In the 1980s, spoken-word poetry competitions, often with elimination rounds, emerged and were labelled "poetry slams". American poet Marc Smith is credited with starting the poetry slam in November 1984.[19] In 1990, the first National Poetry Slam took place in Fort Mason, San Francisco.[30] The poetry slam movement reached a wider audience following Russell Simmons' Def Poetry, which was aired on HBO between 2002 and 2007. The poets associated with the Buffalo Readings were active early in the 21st century.

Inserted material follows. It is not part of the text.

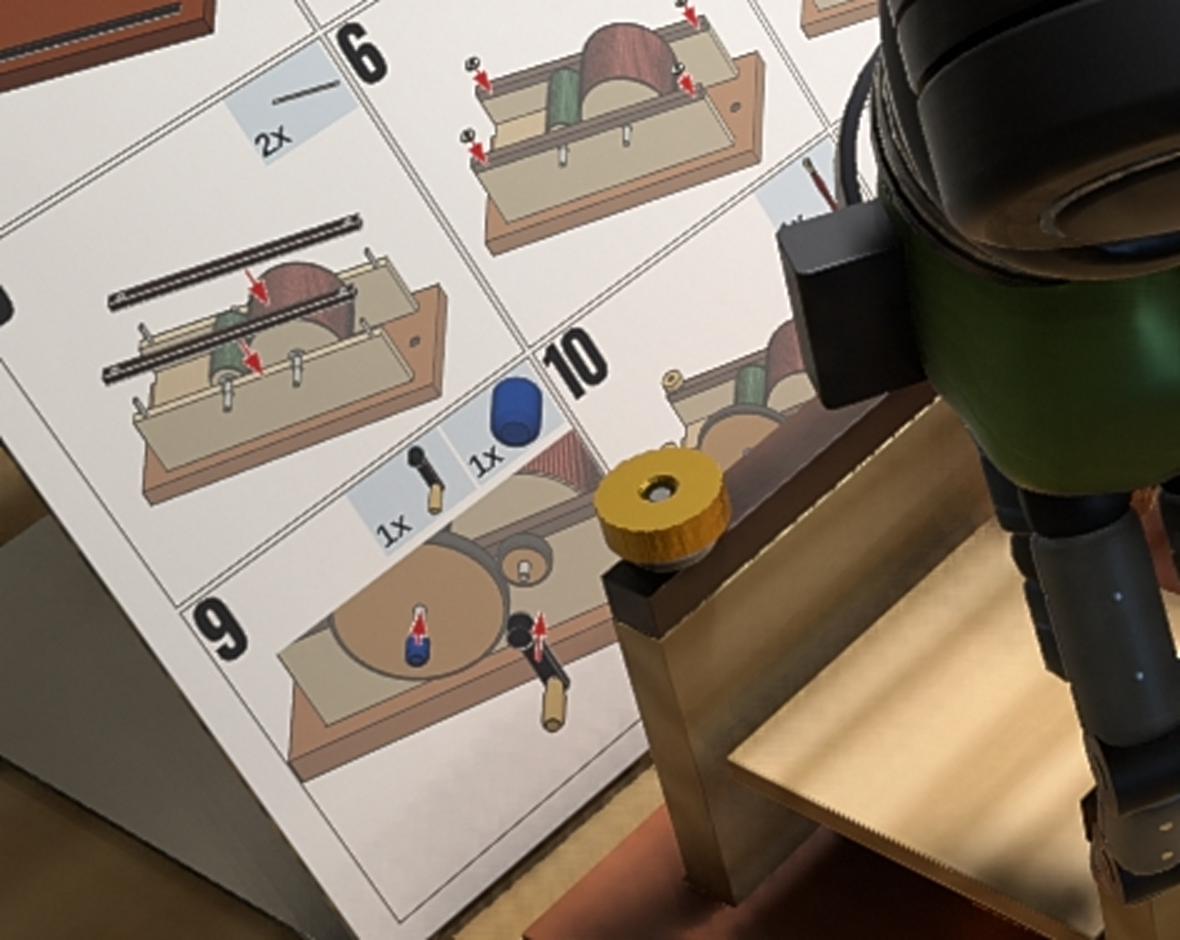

Outside of the United States, artists such as French singer-songwriters Léo Ferré and Serge Gainsbourg made personal use of spoken word over rock or symphonic music from the beginning of the 1970s in such albums as Amour Anarchie (1970), Histoire de Melody Nelson (1971), and Il n'y a plus rien (1973), and contributed to the popularization of spoken word within French culture.

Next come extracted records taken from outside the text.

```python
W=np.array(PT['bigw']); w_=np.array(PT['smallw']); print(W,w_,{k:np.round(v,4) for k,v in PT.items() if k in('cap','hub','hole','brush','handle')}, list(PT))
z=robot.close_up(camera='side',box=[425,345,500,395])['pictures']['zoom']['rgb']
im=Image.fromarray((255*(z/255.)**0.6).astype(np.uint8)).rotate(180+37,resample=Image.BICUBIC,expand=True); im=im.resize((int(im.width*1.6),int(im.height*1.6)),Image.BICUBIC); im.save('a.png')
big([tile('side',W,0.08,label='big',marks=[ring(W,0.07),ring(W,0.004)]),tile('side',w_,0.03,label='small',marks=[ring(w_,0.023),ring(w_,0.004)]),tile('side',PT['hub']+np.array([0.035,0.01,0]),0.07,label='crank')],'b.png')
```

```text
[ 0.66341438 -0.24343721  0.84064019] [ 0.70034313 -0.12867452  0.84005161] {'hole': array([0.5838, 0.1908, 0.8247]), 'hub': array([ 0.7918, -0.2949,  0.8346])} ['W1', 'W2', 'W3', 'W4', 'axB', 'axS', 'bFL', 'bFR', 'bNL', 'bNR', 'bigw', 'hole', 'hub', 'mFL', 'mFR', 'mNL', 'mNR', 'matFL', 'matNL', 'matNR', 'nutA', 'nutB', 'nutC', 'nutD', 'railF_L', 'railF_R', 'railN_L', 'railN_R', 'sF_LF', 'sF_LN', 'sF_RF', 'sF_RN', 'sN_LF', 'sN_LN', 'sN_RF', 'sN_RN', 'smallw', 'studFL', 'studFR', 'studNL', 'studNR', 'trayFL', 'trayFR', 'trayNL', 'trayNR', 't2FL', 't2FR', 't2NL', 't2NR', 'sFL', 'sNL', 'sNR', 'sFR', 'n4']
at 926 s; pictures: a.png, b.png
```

In Zimbabwe, spoken word has been mostly active on stage through the House of Hunger Poetry slam in Harare, Mlomo Wakho Poetry Slam in Bulawayo as well as the Charles Austin Theatre in Masvingo. Festivals such as Harare International Festival of the Arts, Intwa Arts Festival KoBulawayo and Shoko Festival have supported the genre for a number of years.[34]

In Ghana, the poetry group Ehalakasa led by Kojo Yibor Kojo AKA Sir Black, holds monthly TalkParty events (collaborative endeavour with Nubuke Foundation and/ National Theatre of Ghana) and special events such as the Ehalakasa Slam Festival and end-of-year events. This group has produced spoken-word poets including Mutombo da Poet,[35] Chief Moomen, Nana Asaase, RhymeSonny, Koo Kumi, Hondred Percent, Jewel King, Faiba Bernard, Akambo, Wordrite, Natty Ogli, and Philipa.The spoken-word movement in Ghana is rapidly growing that individual spoken-word artists like MEGBORNA,[36] are continuously carving a niche for themselves and stretching the borders of spoken word by combining spoken word with 3D animations and spoken-word video game, based on his yet to be released poem, Alkebulan.